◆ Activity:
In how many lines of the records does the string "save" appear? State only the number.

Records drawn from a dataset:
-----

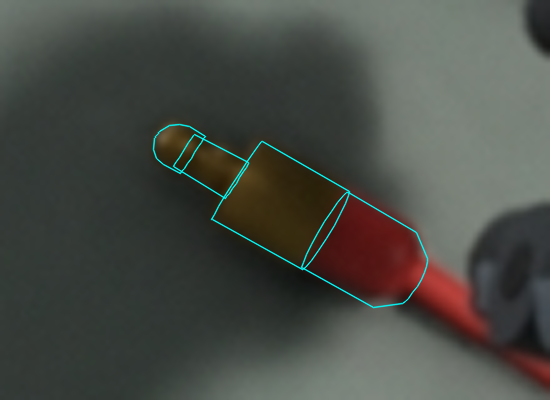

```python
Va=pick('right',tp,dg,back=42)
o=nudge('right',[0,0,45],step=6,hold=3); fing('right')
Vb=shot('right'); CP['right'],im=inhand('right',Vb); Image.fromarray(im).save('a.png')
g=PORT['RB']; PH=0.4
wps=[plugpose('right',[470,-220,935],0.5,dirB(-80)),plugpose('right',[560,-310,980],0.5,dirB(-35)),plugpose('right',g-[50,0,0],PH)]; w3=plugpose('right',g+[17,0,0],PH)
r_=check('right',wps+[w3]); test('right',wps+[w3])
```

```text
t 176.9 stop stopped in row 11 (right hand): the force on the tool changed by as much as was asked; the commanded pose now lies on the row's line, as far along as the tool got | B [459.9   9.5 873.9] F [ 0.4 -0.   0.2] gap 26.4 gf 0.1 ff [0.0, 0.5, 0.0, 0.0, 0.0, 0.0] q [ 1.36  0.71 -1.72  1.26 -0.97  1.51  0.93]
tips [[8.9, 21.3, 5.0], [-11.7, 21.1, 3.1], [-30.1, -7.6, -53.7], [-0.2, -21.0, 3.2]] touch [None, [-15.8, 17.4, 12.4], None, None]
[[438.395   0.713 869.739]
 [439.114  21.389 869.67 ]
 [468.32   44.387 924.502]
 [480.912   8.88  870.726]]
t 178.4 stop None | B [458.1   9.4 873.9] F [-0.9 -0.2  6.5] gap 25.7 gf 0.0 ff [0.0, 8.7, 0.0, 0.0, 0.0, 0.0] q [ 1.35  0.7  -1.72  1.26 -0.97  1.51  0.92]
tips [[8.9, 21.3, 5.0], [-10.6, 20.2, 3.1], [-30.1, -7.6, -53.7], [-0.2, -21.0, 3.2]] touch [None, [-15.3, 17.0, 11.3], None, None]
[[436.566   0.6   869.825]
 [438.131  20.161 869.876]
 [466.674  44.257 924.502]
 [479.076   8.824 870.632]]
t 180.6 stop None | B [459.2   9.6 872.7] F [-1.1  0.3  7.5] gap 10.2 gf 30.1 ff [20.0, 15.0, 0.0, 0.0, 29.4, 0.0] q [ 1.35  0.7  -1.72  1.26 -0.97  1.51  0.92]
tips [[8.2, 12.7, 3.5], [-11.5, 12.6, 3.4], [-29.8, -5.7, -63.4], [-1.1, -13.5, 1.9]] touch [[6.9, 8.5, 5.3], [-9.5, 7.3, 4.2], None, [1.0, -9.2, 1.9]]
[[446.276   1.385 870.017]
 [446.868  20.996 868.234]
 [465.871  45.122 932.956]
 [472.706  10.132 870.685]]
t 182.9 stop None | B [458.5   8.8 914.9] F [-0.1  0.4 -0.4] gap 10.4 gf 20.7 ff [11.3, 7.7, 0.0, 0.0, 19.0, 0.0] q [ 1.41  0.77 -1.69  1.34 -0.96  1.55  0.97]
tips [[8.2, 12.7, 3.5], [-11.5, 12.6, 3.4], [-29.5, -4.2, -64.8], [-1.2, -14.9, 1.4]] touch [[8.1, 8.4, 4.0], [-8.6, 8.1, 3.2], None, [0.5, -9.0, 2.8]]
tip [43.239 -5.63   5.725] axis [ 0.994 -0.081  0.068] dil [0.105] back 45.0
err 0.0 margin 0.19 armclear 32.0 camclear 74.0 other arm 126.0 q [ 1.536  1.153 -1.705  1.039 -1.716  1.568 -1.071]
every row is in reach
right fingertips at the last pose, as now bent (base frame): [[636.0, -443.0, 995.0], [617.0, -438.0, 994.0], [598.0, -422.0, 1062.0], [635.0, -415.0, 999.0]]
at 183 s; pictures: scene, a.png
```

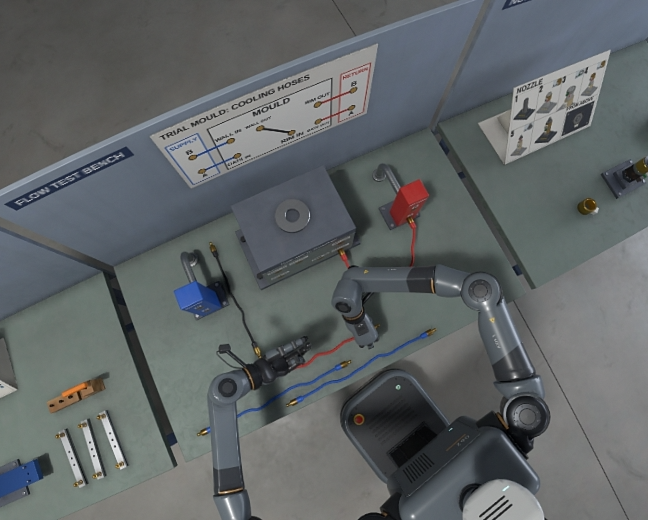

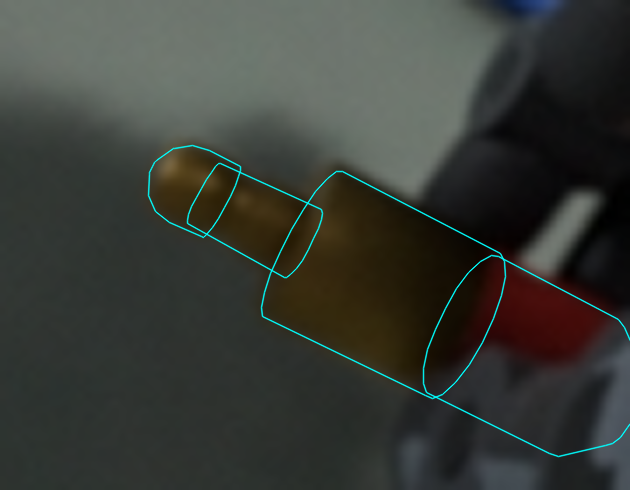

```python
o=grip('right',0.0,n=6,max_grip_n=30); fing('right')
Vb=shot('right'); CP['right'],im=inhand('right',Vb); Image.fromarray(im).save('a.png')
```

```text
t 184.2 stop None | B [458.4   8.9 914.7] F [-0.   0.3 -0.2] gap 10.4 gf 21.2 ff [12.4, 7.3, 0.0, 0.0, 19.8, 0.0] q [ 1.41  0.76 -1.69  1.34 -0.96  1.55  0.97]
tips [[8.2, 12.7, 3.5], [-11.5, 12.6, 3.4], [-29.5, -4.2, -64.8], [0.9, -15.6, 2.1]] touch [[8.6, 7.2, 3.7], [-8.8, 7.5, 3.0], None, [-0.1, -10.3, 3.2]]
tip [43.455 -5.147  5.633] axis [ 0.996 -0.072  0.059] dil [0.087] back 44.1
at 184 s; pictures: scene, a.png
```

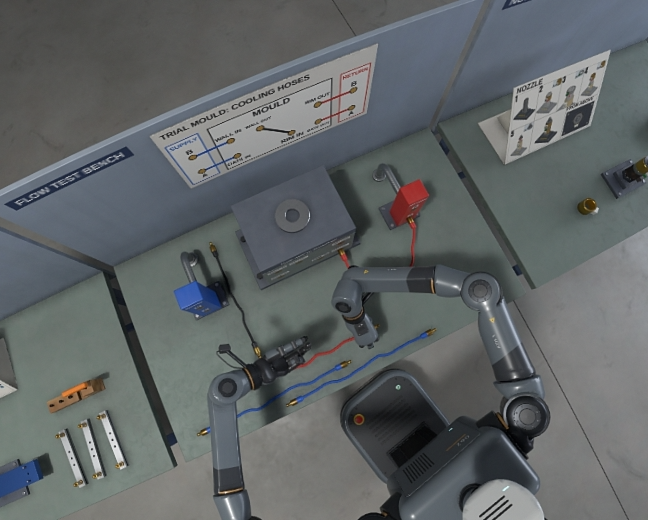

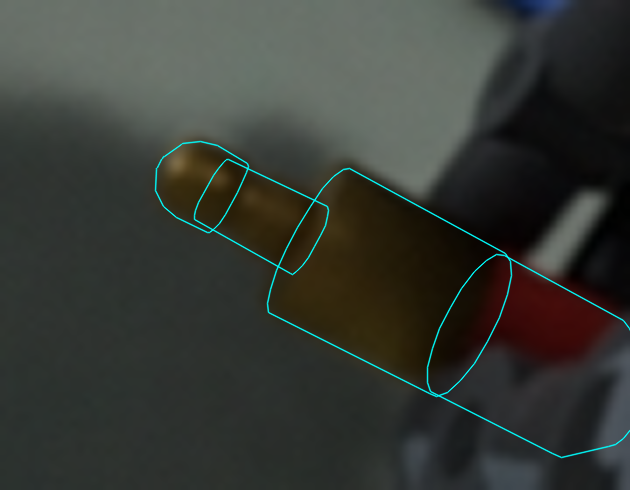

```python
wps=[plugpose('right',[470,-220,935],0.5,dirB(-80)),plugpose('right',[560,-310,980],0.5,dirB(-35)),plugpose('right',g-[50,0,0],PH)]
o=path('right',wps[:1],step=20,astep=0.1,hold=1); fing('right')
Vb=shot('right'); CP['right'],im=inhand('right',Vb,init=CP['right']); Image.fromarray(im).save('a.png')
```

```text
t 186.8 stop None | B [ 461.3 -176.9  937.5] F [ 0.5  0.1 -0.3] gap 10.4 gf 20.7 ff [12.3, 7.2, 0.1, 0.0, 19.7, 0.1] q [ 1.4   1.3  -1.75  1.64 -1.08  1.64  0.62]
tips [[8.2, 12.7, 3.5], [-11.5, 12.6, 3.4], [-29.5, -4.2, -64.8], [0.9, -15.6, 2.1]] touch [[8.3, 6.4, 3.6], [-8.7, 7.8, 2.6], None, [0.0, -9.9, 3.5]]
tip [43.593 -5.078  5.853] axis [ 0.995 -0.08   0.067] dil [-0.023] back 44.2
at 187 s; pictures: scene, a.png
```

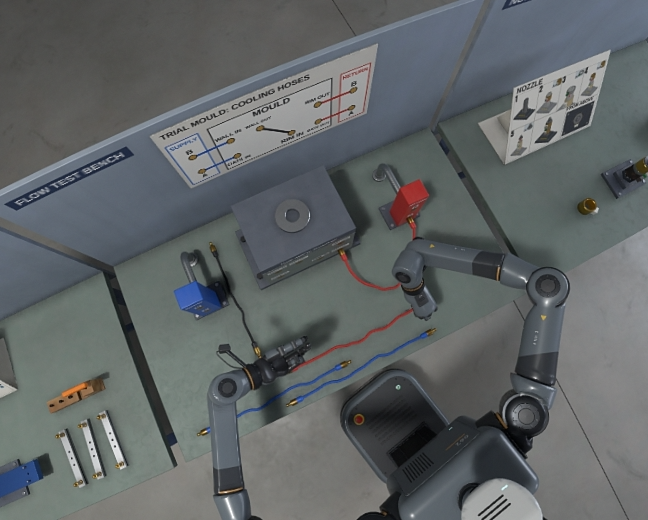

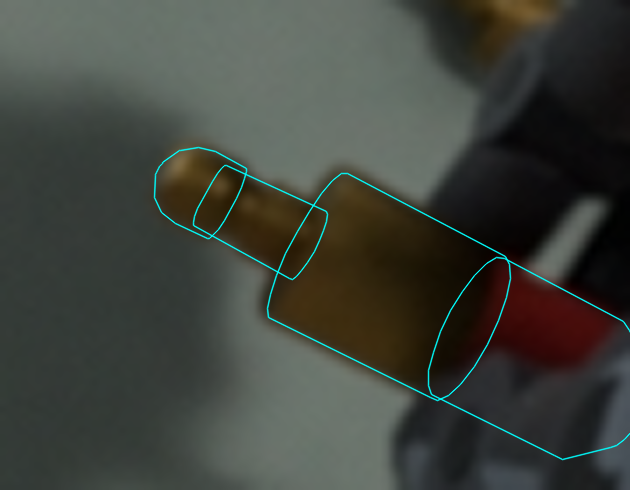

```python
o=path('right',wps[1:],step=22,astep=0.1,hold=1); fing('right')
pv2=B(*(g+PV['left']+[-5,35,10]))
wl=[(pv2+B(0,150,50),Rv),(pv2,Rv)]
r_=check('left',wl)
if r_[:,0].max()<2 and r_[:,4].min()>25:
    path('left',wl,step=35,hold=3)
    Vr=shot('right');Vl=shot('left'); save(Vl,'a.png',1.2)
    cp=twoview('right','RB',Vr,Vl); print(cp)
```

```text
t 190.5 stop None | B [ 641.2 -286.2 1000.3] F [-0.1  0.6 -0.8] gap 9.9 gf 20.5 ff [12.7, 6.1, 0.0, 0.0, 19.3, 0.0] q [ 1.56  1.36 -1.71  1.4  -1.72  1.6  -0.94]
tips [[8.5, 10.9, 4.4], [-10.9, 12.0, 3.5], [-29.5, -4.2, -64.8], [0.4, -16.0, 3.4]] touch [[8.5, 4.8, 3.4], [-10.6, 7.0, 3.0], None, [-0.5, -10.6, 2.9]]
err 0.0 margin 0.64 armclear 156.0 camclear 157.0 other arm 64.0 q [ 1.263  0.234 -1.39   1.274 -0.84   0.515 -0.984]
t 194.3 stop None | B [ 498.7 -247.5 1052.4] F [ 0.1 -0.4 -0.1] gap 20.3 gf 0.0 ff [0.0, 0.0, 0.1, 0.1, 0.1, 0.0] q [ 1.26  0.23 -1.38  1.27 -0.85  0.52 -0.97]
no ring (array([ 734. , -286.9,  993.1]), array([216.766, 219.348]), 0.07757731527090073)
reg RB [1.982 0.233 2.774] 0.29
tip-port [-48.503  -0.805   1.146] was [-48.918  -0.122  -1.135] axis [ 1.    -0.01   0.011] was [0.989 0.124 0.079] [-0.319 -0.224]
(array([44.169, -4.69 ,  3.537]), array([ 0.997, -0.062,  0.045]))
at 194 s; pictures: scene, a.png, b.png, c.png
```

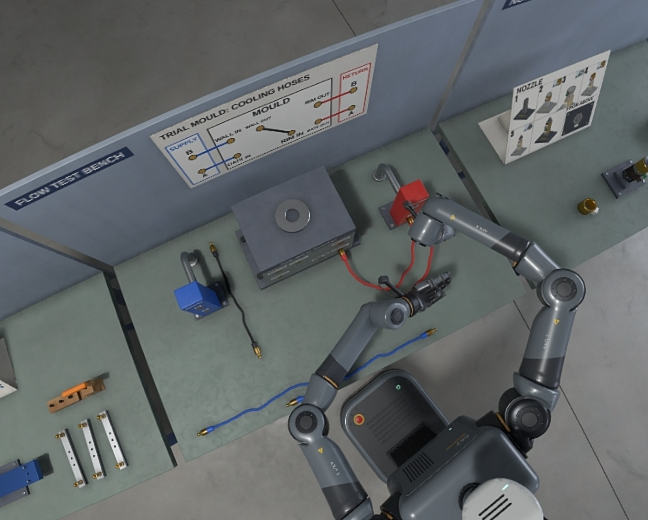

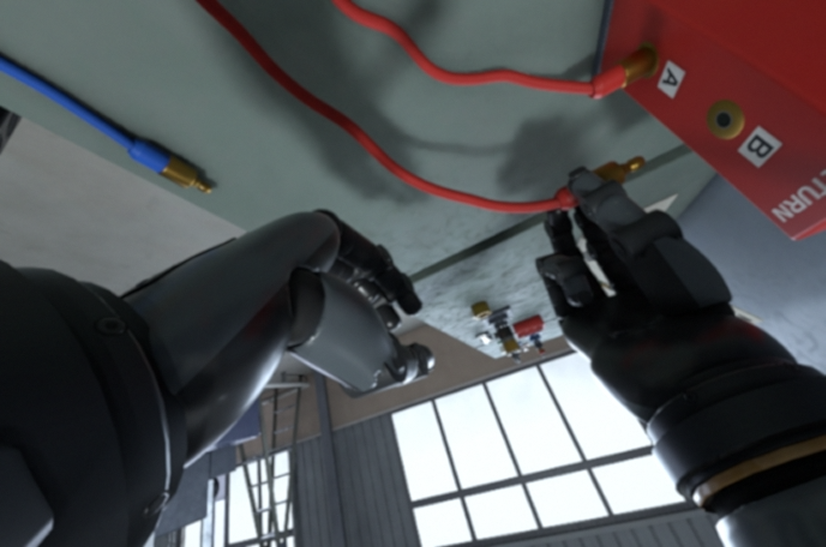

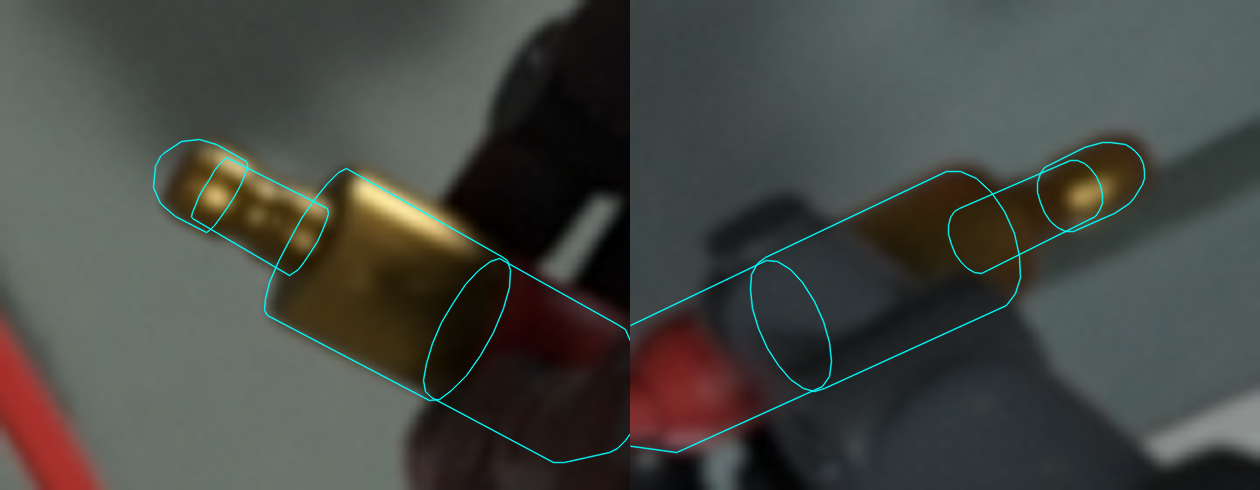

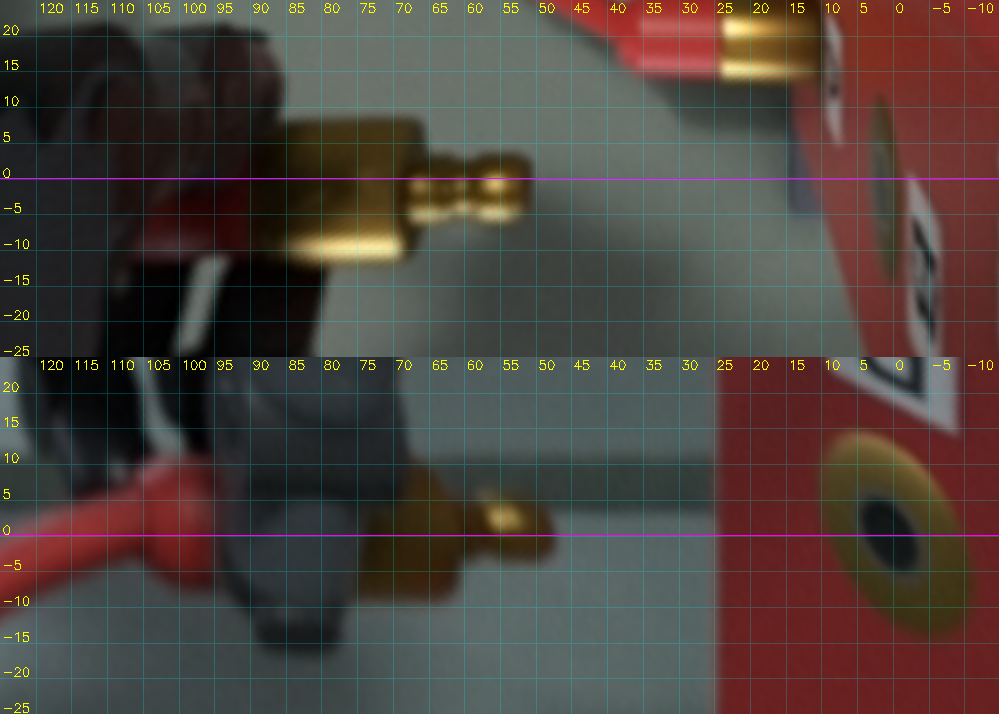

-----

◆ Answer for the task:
4